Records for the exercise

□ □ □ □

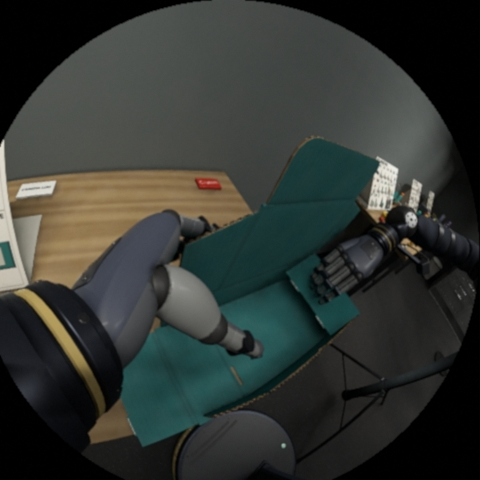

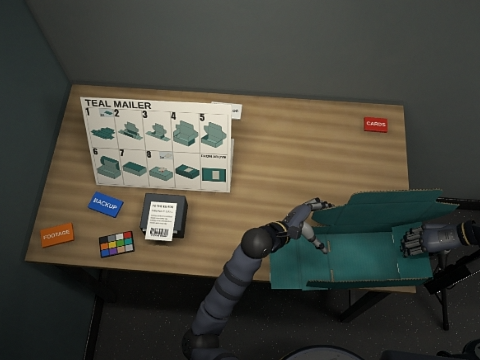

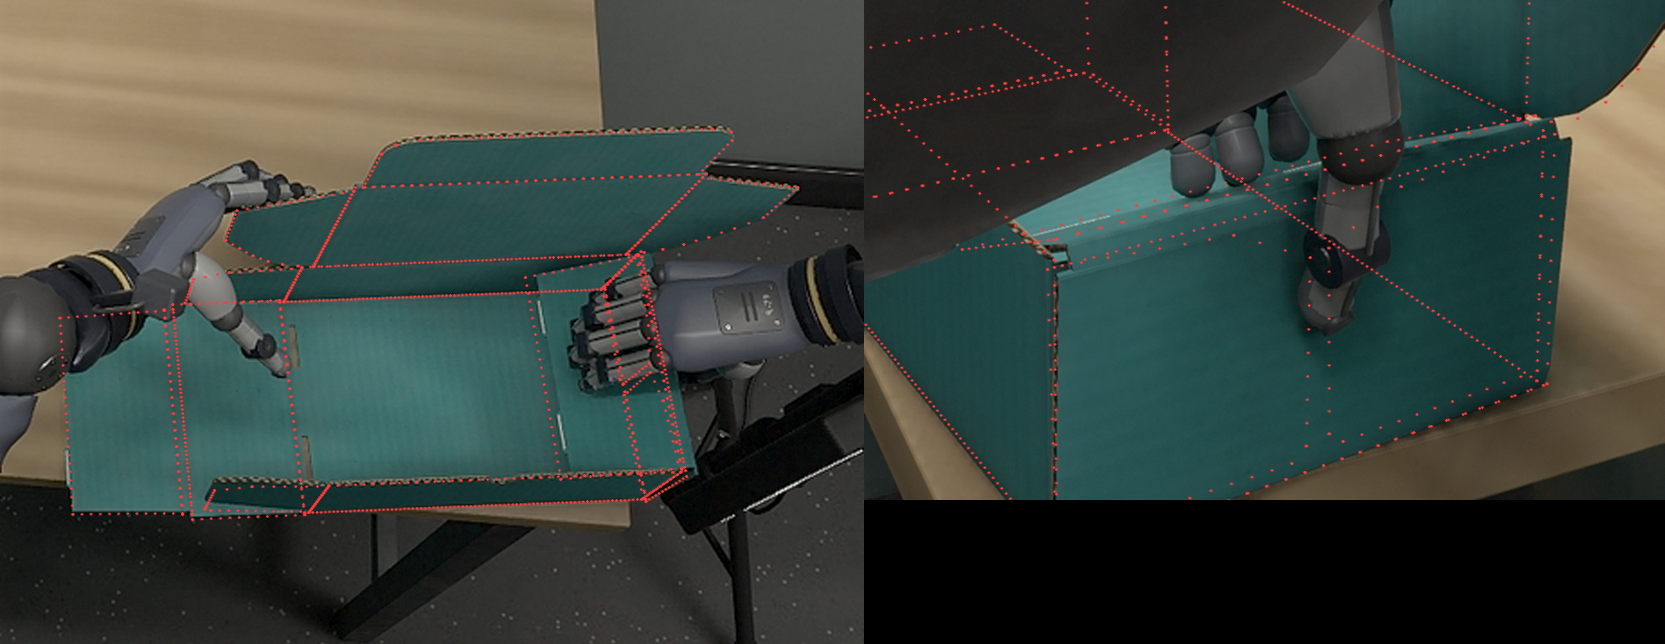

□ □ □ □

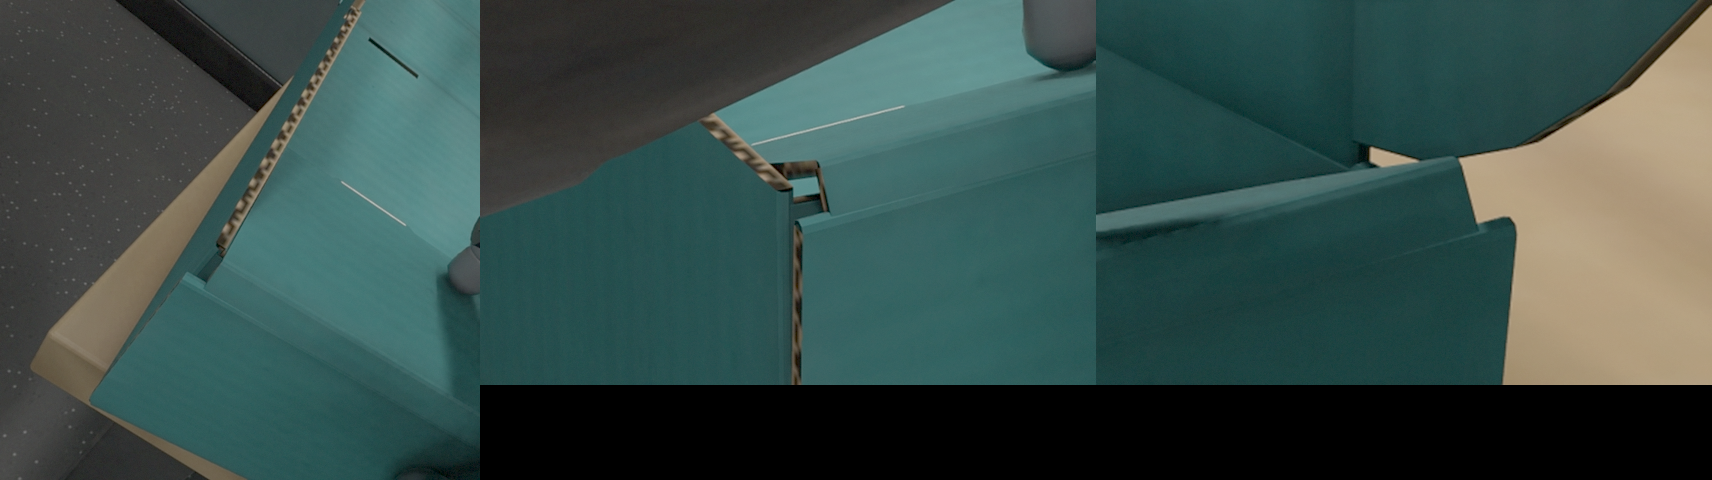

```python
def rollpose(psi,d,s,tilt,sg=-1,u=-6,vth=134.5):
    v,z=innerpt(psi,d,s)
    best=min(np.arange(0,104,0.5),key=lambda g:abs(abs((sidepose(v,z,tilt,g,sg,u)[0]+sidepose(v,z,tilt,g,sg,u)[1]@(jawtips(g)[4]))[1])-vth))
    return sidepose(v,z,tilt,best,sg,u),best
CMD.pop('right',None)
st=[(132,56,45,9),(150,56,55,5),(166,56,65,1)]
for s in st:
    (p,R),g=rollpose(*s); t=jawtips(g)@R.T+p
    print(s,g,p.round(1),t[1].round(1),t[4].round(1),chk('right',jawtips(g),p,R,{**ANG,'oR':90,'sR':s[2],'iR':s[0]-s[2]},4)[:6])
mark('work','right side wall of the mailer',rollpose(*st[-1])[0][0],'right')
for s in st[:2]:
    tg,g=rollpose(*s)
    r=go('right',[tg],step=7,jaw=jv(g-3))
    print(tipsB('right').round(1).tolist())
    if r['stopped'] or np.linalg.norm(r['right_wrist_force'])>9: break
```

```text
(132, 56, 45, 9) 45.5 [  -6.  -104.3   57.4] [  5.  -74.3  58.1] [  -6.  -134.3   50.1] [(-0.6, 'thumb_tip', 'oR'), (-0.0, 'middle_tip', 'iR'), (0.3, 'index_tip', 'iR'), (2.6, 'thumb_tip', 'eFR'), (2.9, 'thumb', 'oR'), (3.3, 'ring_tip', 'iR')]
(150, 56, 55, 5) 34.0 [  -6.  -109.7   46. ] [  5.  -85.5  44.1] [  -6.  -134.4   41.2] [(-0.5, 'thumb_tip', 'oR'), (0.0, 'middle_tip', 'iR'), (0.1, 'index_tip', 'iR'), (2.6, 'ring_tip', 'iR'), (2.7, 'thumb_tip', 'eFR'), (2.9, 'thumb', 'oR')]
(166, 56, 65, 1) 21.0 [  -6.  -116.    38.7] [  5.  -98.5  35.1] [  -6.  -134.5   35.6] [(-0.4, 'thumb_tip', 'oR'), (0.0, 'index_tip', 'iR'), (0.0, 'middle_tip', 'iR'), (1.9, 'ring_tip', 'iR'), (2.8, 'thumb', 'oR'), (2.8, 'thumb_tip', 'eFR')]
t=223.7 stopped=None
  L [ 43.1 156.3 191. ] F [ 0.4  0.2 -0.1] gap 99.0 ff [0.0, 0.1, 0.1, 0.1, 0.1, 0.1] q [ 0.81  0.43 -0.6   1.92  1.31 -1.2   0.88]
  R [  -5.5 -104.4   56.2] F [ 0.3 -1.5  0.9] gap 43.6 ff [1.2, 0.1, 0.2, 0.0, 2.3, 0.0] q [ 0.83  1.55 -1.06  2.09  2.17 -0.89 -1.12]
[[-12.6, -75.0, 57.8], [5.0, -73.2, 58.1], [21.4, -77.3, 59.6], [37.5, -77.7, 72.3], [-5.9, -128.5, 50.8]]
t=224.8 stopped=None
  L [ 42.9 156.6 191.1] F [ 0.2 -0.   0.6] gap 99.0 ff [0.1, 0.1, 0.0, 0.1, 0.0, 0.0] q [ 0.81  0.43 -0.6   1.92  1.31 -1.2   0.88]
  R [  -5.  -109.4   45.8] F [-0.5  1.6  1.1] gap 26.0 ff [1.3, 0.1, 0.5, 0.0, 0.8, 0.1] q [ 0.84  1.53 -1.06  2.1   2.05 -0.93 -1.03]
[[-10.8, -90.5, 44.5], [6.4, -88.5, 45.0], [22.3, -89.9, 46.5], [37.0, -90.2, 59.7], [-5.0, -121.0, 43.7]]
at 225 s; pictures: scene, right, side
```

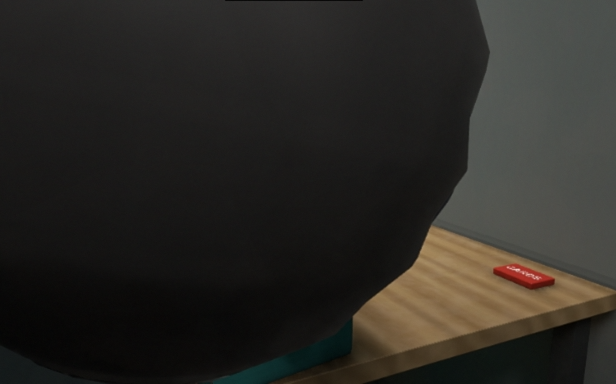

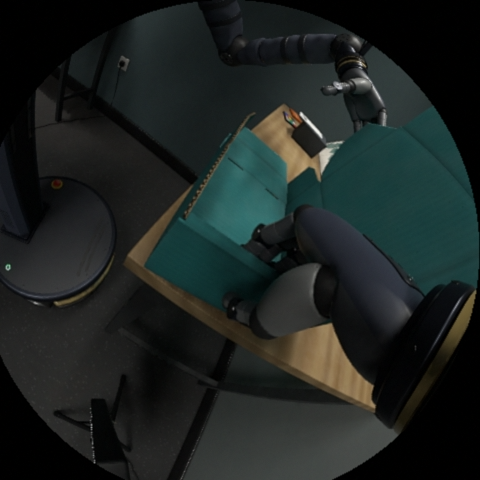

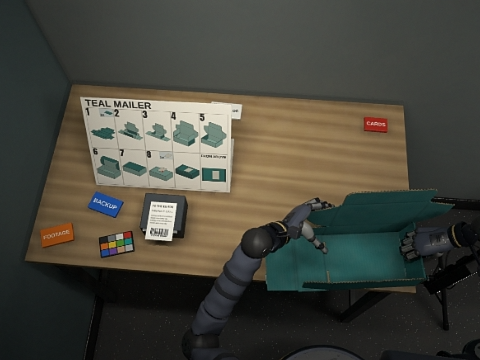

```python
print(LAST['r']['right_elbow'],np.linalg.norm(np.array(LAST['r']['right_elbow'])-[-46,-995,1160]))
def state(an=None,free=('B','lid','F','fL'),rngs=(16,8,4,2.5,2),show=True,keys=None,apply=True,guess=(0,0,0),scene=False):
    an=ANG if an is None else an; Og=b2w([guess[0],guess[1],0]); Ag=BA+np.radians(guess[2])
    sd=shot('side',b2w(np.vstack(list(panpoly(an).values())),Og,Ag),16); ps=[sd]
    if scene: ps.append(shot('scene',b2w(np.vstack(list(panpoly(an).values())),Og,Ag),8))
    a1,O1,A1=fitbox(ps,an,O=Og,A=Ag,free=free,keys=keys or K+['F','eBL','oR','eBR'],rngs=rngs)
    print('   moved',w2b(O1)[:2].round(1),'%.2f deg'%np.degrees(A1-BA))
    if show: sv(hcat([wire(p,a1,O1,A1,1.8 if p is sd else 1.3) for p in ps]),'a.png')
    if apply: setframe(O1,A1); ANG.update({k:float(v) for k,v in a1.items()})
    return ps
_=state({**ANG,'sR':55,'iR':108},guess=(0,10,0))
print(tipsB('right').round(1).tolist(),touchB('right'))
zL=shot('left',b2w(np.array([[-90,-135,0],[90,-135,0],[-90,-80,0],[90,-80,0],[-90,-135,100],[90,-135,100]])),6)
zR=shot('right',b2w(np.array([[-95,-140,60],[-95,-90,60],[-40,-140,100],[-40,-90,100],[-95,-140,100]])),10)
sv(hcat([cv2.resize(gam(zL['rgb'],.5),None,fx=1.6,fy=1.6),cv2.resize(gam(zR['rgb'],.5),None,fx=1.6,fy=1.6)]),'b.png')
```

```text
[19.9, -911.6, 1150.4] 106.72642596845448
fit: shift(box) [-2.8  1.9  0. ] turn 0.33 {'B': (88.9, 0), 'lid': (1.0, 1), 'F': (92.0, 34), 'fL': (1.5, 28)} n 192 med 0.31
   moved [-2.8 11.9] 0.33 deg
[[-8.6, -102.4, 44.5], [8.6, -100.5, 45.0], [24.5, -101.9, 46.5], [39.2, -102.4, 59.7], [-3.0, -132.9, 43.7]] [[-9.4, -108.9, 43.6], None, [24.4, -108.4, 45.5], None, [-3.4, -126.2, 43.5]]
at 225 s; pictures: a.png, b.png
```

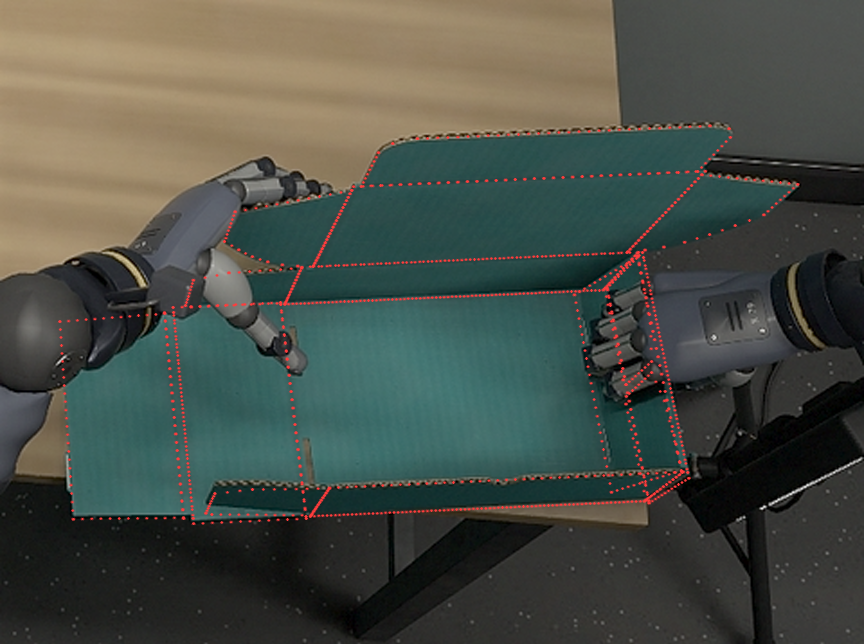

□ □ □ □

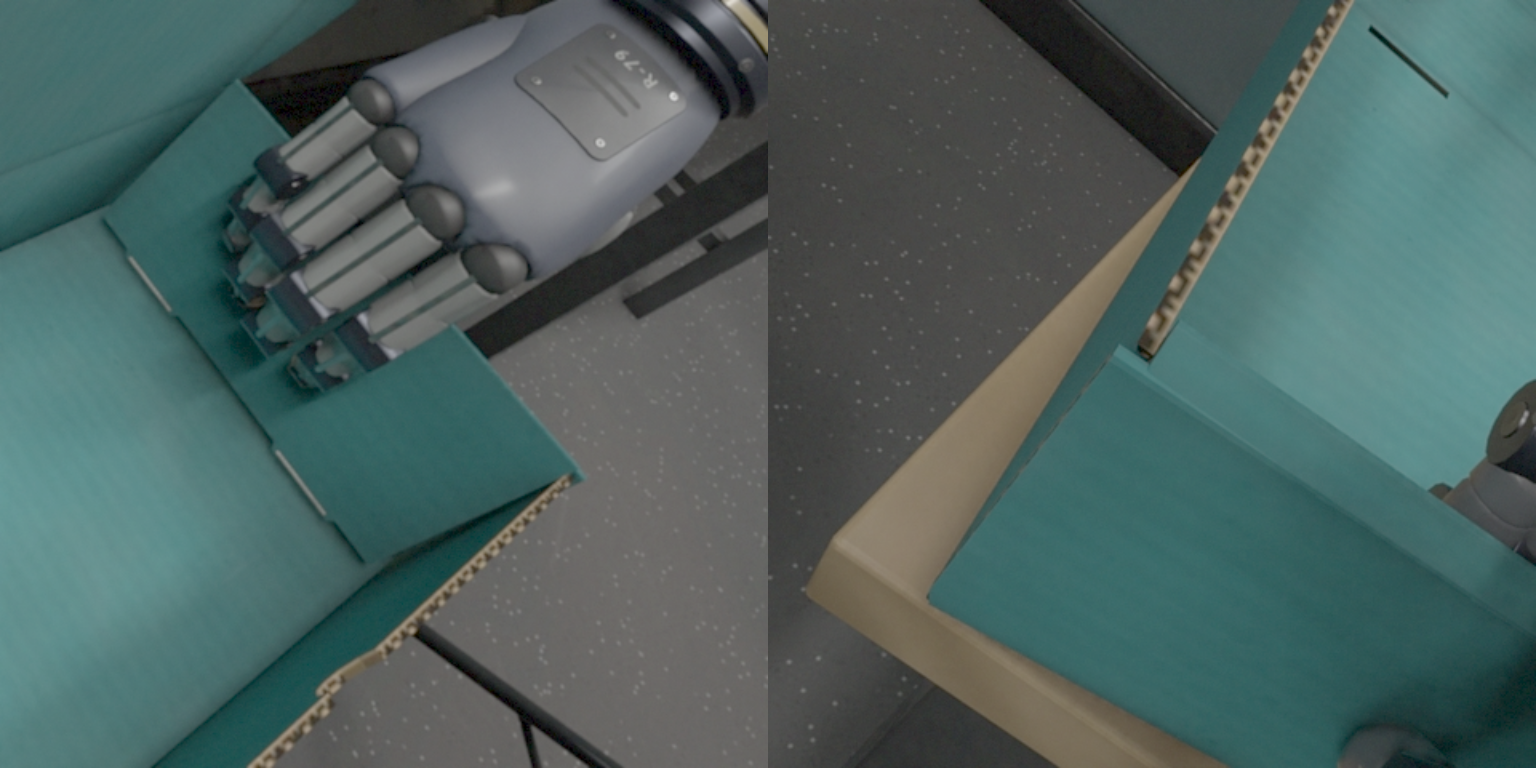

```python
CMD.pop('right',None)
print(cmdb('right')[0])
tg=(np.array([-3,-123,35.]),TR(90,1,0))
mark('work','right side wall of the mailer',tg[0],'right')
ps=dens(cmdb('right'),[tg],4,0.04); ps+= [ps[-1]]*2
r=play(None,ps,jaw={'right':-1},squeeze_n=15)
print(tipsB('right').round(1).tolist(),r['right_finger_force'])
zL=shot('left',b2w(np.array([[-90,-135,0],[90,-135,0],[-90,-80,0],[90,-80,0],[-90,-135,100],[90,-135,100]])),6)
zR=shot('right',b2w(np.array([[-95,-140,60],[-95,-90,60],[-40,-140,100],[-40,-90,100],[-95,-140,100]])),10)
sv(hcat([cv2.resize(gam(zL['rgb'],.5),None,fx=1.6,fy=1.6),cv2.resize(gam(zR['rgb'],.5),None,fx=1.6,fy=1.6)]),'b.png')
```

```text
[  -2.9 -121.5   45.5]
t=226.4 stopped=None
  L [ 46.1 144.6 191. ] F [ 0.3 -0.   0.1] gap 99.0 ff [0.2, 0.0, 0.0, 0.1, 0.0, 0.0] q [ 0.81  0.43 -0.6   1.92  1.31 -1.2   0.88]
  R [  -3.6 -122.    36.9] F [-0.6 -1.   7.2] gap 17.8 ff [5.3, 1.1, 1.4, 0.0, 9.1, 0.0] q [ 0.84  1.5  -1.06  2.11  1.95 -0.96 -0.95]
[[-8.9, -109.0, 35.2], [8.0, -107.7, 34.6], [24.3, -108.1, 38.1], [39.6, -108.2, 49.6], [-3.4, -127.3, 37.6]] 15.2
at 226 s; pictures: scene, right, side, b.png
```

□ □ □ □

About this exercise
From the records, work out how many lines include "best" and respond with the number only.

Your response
2